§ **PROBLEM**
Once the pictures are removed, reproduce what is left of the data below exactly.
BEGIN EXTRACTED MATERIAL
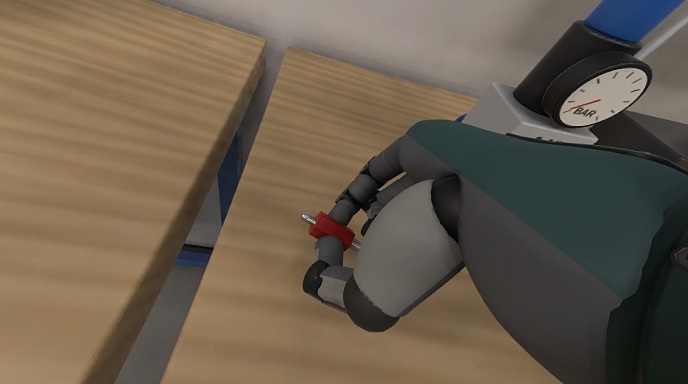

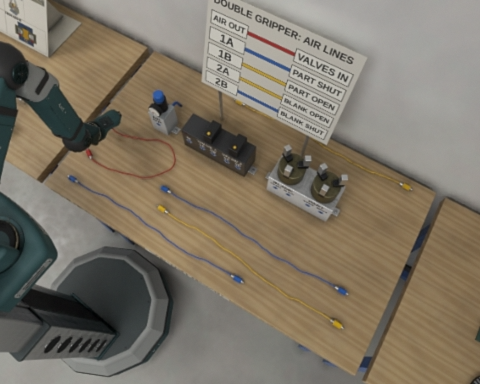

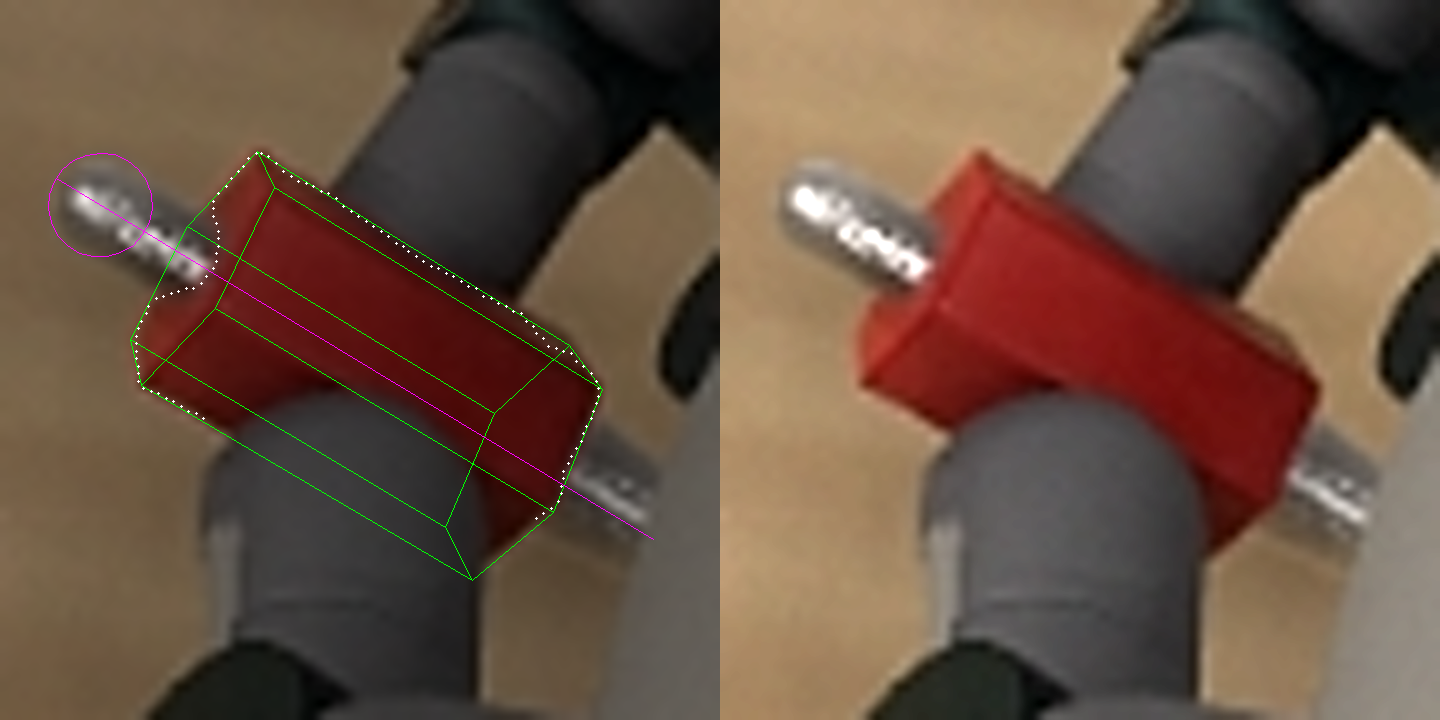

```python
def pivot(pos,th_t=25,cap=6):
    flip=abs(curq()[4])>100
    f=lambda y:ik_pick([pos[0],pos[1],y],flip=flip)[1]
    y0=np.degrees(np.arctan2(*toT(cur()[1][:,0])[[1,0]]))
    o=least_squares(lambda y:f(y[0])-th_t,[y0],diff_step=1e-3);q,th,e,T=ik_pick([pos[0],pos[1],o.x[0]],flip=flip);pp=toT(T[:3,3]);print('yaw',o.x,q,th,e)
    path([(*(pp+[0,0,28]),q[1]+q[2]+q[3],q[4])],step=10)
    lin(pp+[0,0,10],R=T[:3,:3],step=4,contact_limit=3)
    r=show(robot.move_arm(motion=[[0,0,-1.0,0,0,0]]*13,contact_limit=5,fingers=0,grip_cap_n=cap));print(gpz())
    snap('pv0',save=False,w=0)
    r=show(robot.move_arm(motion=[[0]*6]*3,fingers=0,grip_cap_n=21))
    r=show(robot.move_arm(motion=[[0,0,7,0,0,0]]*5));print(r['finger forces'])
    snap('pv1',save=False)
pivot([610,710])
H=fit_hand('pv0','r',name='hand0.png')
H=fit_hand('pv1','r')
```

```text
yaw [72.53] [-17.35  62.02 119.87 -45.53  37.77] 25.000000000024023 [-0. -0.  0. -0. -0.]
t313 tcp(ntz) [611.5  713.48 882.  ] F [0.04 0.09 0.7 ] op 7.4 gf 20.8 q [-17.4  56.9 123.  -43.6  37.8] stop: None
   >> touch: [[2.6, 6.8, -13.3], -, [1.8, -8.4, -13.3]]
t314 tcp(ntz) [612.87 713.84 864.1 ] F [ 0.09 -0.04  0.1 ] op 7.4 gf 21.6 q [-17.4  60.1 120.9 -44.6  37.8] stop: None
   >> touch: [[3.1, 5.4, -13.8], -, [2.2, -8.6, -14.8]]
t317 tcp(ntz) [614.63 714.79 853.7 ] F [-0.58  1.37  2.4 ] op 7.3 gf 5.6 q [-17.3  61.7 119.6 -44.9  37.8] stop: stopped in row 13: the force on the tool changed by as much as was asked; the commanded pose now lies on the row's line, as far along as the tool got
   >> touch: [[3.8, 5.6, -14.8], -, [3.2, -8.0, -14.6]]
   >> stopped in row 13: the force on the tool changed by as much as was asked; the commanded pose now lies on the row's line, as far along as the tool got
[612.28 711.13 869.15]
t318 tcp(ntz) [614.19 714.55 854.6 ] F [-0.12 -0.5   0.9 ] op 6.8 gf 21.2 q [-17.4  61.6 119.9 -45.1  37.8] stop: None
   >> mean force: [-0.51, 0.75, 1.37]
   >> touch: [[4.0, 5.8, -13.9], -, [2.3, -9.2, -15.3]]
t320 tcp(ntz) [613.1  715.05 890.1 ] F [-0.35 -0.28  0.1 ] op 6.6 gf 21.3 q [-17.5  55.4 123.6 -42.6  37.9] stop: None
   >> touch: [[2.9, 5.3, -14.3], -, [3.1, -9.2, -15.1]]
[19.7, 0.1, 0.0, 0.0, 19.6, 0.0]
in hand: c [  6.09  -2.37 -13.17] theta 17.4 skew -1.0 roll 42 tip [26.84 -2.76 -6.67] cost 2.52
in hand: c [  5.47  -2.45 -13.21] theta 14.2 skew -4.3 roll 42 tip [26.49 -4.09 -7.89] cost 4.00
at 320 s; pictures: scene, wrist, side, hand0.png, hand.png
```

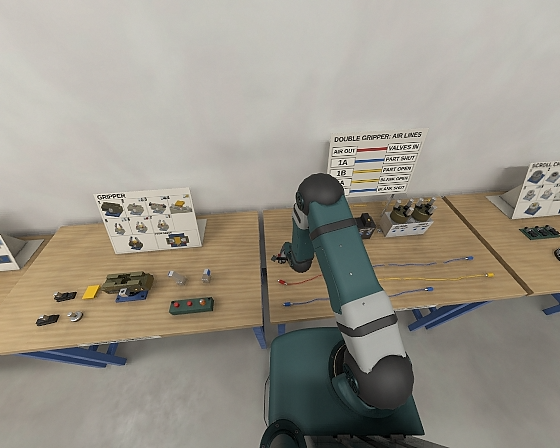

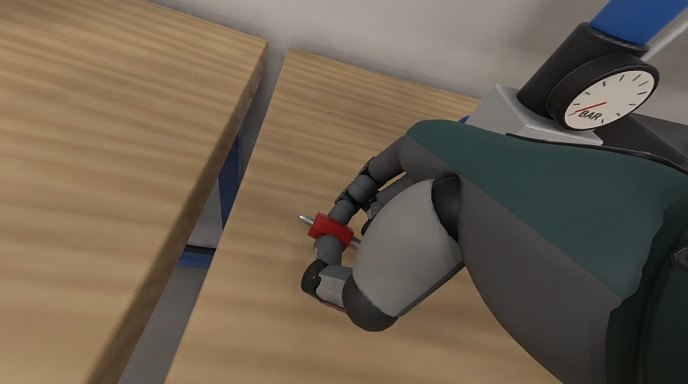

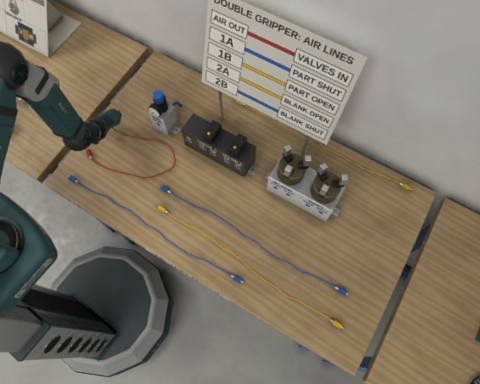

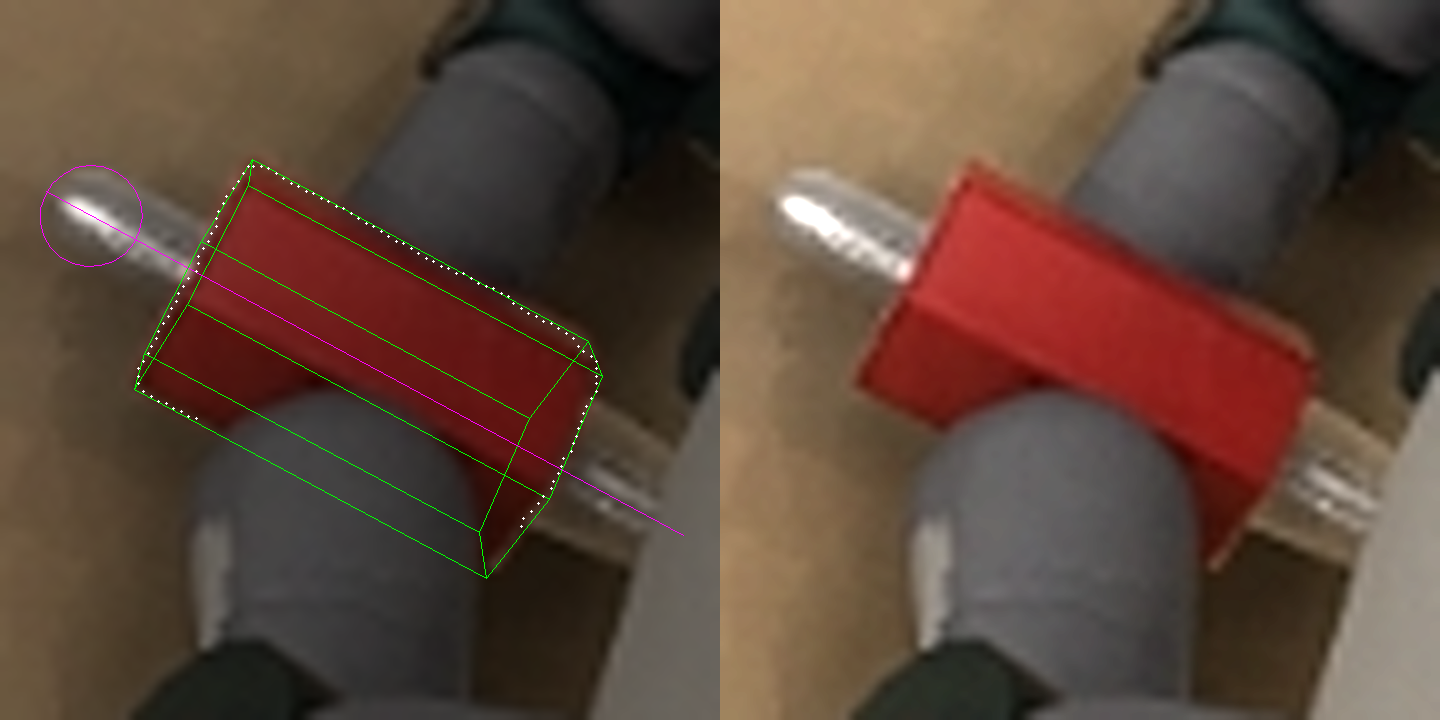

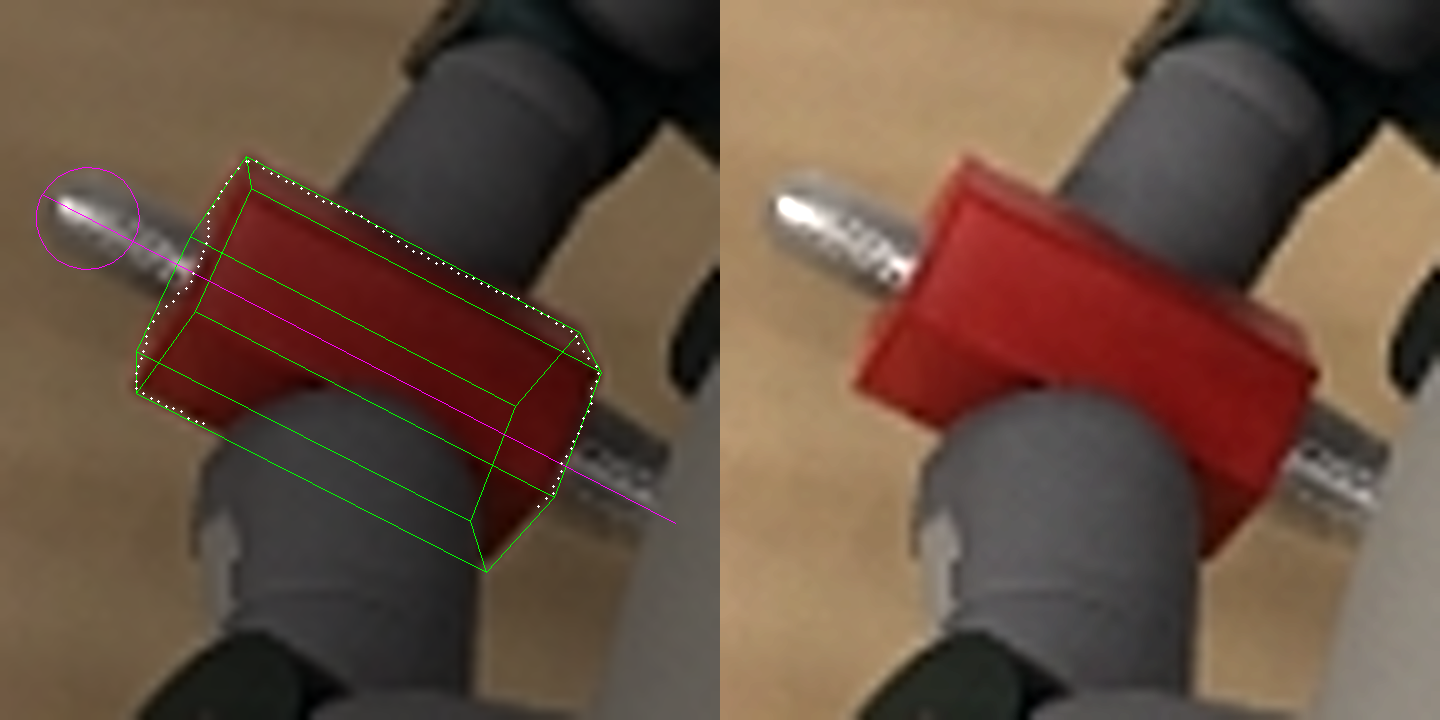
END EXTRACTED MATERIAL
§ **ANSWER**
```python
def pivot(pos,th_t=25,cap=6):
    flip=abs(curq()[4])>100
    f=lambda y:ik_pick([pos[0],pos[1],y],flip=flip)[1]
    y0=np.degrees(np.arctan2(*toT(cur()[1][:,0])[[1,0]]))
    o=least_squares(lambda y:f(y[0])-th_t,[y0],diff_step=1e-3);q,th,e,T=ik_pick([pos[0],pos[1],o.x[0]],flip=flip);pp=toT(T[:3,3]);print('yaw',o.x,q,th,e)
    path([(*(pp+[0,0,28]),q[1]+q[2]+q[3],q[4])],step=10)
    lin(pp+[0,0,10],R=T[:3,:3],step=4,contact_limit=3)
    r=show(robot.move_arm(motion=[[0,0,-1.0,0,0,0]]*13,contact_limit=5,fingers=0,grip_cap_n=cap));print(gpz())
    snap('pv0',save=False,w=0)
    r=show(robot.move_arm(motion=[[0]*6]*3,fingers=0,grip_cap_n=21))
    r=show(robot.move_arm(motion=[[0,0,7,0,0,0]]*5));print(r['finger forces'])
    snap('pv1',save=False)
pivot([610,710])
H=fit_hand('pv0','r',name='hand0.png')
H=fit_hand('pv1','r')
```

```text
yaw [72.53] [-17.35  62.02 119.87 -45.53  37.77] 25.000000000024023 [-0. -0.  0. -0. -0.]
t313 tcp(ntz) [611.5  713.48 882.  ] F [0.04 0.09 0.7 ] op 7.4 gf 20.8 q [-17.4  56.9 123.  -43.6  37.8] stop: None
   >> touch: [[2.6, 6.8, -13.3], -, [1.8, -8.4, -13.3]]
t314 tcp(ntz) [612.87 713.84 864.1 ] F [ 0.09 -0.04  0.1 ] op 7.4 gf 21.6 q [-17.4  60.1 120.9 -44.6  37.8] stop: None
   >> touch: [[3.1, 5.4, -13.8], -, [2.2, -8.6, -14.8]]
t317 tcp(ntz) [614.63 714.79 853.7 ] F [-0.58  1.37  2.4 ] op 7.3 gf 5.6 q [-17.3  61.7 119.6 -44.9  37.8] stop: stopped in row 13: the force on the tool changed by as much as was asked; the commanded pose now lies on the row's line, as far along as the tool got
   >> touch: [[3.8, 5.6, -14.8], -, [3.2, -8.0, -14.6]]
   >> stopped in row 13: the force on the tool changed by as much as was asked; the commanded pose now lies on the row's line, as far along as the tool got
[612.28 711.13 869.15]
t318 tcp(ntz) [614.19 714.55 854.6 ] F [-0.12 -0.5   0.9 ] op 6.8 gf 21.2 q [-17.4  61.6 119.9 -45.1  37.8] stop: None
   >> mean force: [-0.51, 0.75, 1.37]
   >> touch: [[4.0, 5.8, -13.9], -, [2.3, -9.2, -15.3]]
t320 tcp(ntz) [613.1  715.05 890.1 ] F [-0.35 -0.28  0.1 ] op 6.6 gf 21.3 q [-17.5  55.4 123.6 -42.6  37.9] stop: None
   >> touch: [[2.9, 5.3, -14.3], -, [3.1, -9.2, -15.1]]
[19.7, 0.1, 0.0, 0.0, 19.6, 0.0]
in hand: c [  6.09  -2.37 -13.17] theta 17.4 skew -1.0 roll 42 tip [26.84 -2.76 -6.67] cost 2.52
in hand: c [  5.47  -2.45 -13.21] theta 14.2 skew -4.3 roll 42 tip [26.49 -4.09 -7.89] cost 4.00
at 320 s; pictures: scene, wrist, side, hand0.png, hand.png
```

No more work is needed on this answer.